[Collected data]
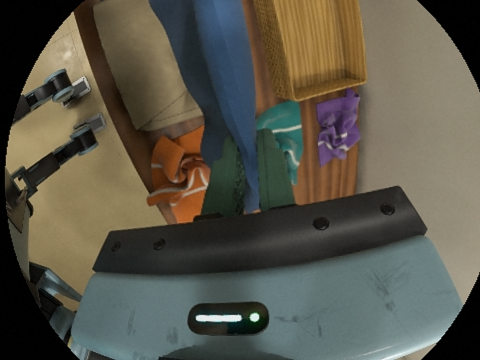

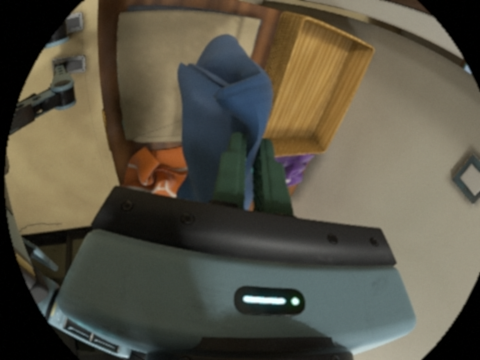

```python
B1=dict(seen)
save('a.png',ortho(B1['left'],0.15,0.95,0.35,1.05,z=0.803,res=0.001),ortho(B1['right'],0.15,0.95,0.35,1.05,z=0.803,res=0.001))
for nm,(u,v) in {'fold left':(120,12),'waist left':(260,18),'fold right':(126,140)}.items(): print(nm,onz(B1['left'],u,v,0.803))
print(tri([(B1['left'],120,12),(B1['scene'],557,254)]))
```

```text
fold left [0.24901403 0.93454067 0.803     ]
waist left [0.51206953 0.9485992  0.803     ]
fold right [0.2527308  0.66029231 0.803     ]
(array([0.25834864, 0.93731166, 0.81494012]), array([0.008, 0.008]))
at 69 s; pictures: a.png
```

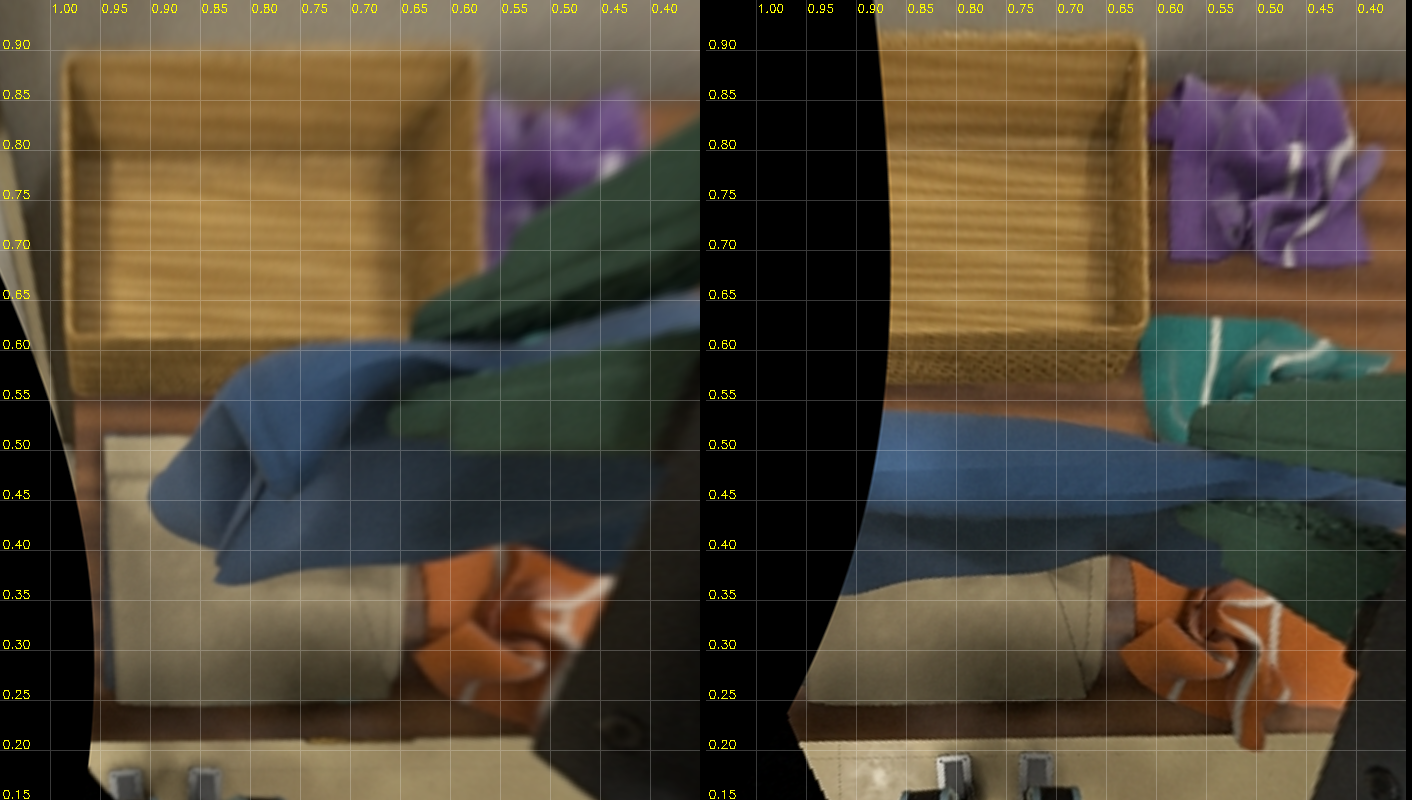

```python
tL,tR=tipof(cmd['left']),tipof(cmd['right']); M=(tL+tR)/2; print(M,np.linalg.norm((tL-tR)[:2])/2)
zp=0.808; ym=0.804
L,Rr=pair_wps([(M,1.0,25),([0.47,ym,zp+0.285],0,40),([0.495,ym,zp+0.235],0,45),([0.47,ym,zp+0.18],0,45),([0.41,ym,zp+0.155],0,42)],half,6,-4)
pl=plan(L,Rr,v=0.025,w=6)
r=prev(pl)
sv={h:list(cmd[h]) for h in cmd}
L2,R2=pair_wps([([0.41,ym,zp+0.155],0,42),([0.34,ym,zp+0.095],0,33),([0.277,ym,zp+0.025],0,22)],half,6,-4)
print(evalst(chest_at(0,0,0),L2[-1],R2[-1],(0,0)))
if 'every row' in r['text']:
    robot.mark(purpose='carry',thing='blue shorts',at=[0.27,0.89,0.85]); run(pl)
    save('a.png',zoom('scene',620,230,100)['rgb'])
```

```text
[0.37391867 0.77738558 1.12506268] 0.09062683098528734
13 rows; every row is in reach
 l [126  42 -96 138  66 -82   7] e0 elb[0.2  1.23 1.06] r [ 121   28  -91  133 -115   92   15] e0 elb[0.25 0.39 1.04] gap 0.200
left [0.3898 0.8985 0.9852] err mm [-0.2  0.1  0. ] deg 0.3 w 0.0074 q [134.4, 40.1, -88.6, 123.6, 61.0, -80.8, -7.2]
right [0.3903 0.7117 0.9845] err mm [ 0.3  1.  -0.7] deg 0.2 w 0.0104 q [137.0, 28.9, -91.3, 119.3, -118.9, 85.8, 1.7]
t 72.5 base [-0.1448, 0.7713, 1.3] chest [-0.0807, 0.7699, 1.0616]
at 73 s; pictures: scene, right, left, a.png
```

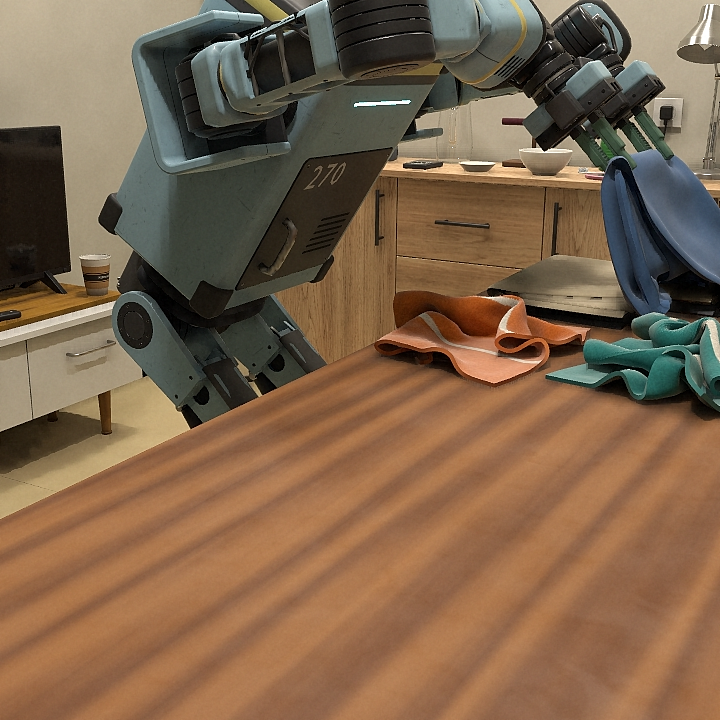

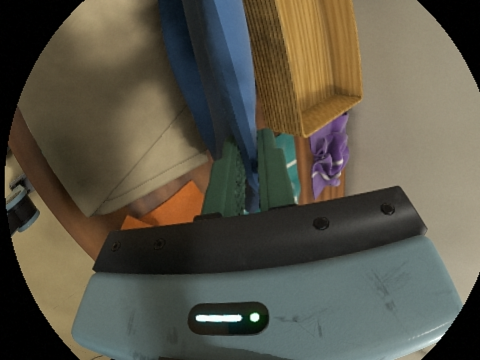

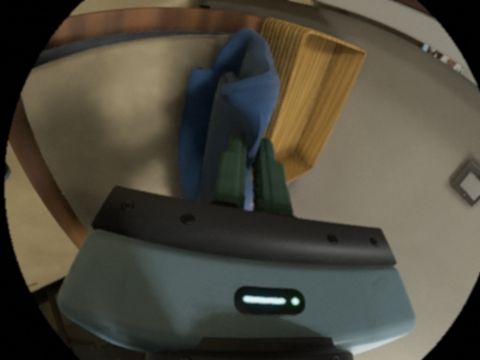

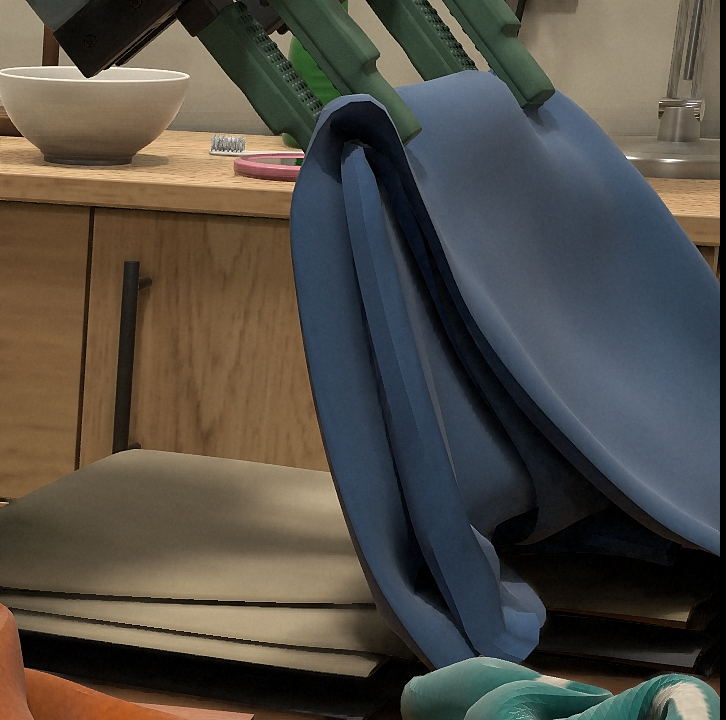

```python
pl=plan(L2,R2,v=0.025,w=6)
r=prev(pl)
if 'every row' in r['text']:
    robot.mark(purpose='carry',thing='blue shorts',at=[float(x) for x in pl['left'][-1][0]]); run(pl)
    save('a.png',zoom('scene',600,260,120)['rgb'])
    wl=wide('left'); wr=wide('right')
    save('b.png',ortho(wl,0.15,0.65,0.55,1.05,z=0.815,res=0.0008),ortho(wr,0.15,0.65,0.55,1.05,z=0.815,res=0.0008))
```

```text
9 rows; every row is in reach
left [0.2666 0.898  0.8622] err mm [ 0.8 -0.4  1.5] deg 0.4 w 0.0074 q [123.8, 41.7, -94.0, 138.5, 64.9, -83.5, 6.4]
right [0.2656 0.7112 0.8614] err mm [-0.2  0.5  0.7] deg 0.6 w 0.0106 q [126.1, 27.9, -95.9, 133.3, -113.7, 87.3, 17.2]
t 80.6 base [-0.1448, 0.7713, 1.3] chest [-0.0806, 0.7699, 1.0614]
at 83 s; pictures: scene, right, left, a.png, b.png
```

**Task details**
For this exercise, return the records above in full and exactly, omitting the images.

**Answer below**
```python
B1=dict(seen)
save('a.png',ortho(B1['left'],0.15,0.95,0.35,1.05,z=0.803,res=0.001),ortho(B1['right'],0.15,0.95,0.35,1.05,z=0.803,res=0.001))
for nm,(u,v) in {'fold left':(120,12),'waist left':(260,18),'fold right':(126,140)}.items(): print(nm,onz(B1['left'],u,v,0.803))
print(tri([(B1['left'],120,12),(B1['scene'],557,254)]))
```

```text
fold left [0.24901403 0.93454067 0.803     ]
waist left [0.51206953 0.9485992  0.803     ]
fold right [0.2527308  0.66029231 0.803     ]
(array([0.25834864, 0.93731166, 0.81494012]), array([0.008, 0.008]))
at 69 s; pictures: a.png
```


```python
tL,tR=tipof(cmd['left']),tipof(cmd['right']); M=(tL+tR)/2; print(M,np.linalg.norm((tL-tR)[:2])/2)
zp=0.808; ym=0.804
L,Rr=pair_wps([(M,1.0,25),([0.47,ym,zp+0.285],0,40),([0.495,ym,zp+0.235],0,45),([0.47,ym,zp+0.18],0,45),([0.41,ym,zp+0.155],0,42)],half,6,-4)
pl=plan(L,Rr,v=0.025,w=6)
r=prev(pl)
sv={h:list(cmd[h]) for h in cmd}
L2,R2=pair_wps([([0.41,ym,zp+0.155],0,42),([0.34,ym,zp+0.095],0,33),([0.277,ym,zp+0.025],0,22)],half,6,-4)
print(evalst(chest_at(0,0,0),L2[-1],R2[-1],(0,0)))
if 'every row' in r['text']:
    robot.mark(purpose='carry',thing='blue shorts',at=[0.27,0.89,0.85]); run(pl)
    save('a.png',zoom('scene',620,230,100)['rgb'])
```

```text
[0.37391867 0.77738558 1.12506268] 0.09062683098528734
13 rows; every row is in reach
 l [126  42 -96 138  66 -82   7] e0 elb[0.2  1.23 1.06] r [ 121   28  -91  133 -115   92   15] e0 elb[0.25 0.39 1.04] gap 0.200
left [0.3898 0.8985 0.9852] err mm [-0.2  0.1  0. ] deg 0.3 w 0.0074 q [134.4, 40.1, -88.6, 123.6, 61.0, -80.8, -7.2]
right [0.3903 0.7117 0.9845] err mm [ 0.3  1.  -0.7] deg 0.2 w 0.0104 q [137.0, 28.9, -91.3, 119.3, -118.9, 85.8, 1.7]
t 72.5 base [-0.1448, 0.7713, 1.3] chest [-0.0807, 0.7699, 1.0616]
at 73 s; pictures: scene, right, left, a.png
```





```python
pl=plan(L2,R2,v=0.025,w=6)
r=prev(pl)
if 'every row' in r['text']:
    robot.mark(purpose='carry',thing='blue shorts',at=[float(x) for x in pl['left'][-1][0]]); run(pl)
    save('a.png',zoom('scene',600,260,120)['rgb'])
    wl=wide('left'); wr=wide('right')
    save('b.png',ortho(wl,0.15,0.65,0.55,1.05,z=0.815,res=0.0008),ortho(wr,0.15,0.65,0.55,1.05,z=0.815,res=0.0008))
```

```text
9 rows; every row is in reach
left [0.2666 0.898  0.8622] err mm [ 0.8 -0.4  1.5] deg 0.4 w 0.0074 q [123.8, 41.7, -94.0, 138.5, 64.9, -83.5, 6.4]
right [0.2656 0.7112 0.8614] err mm [-0.2  0.5  0.7] deg 0.6 w 0.0106 q [126.1, 27.9, -95.9, 133.3, -113.7, 87.3, 17.2]
t 80.6 base [-0.1448, 0.7713, 1.3] chest [-0.0806, 0.7699, 1.0614]
at 83 s; pictures: scene, right, left, a.png, b.png
```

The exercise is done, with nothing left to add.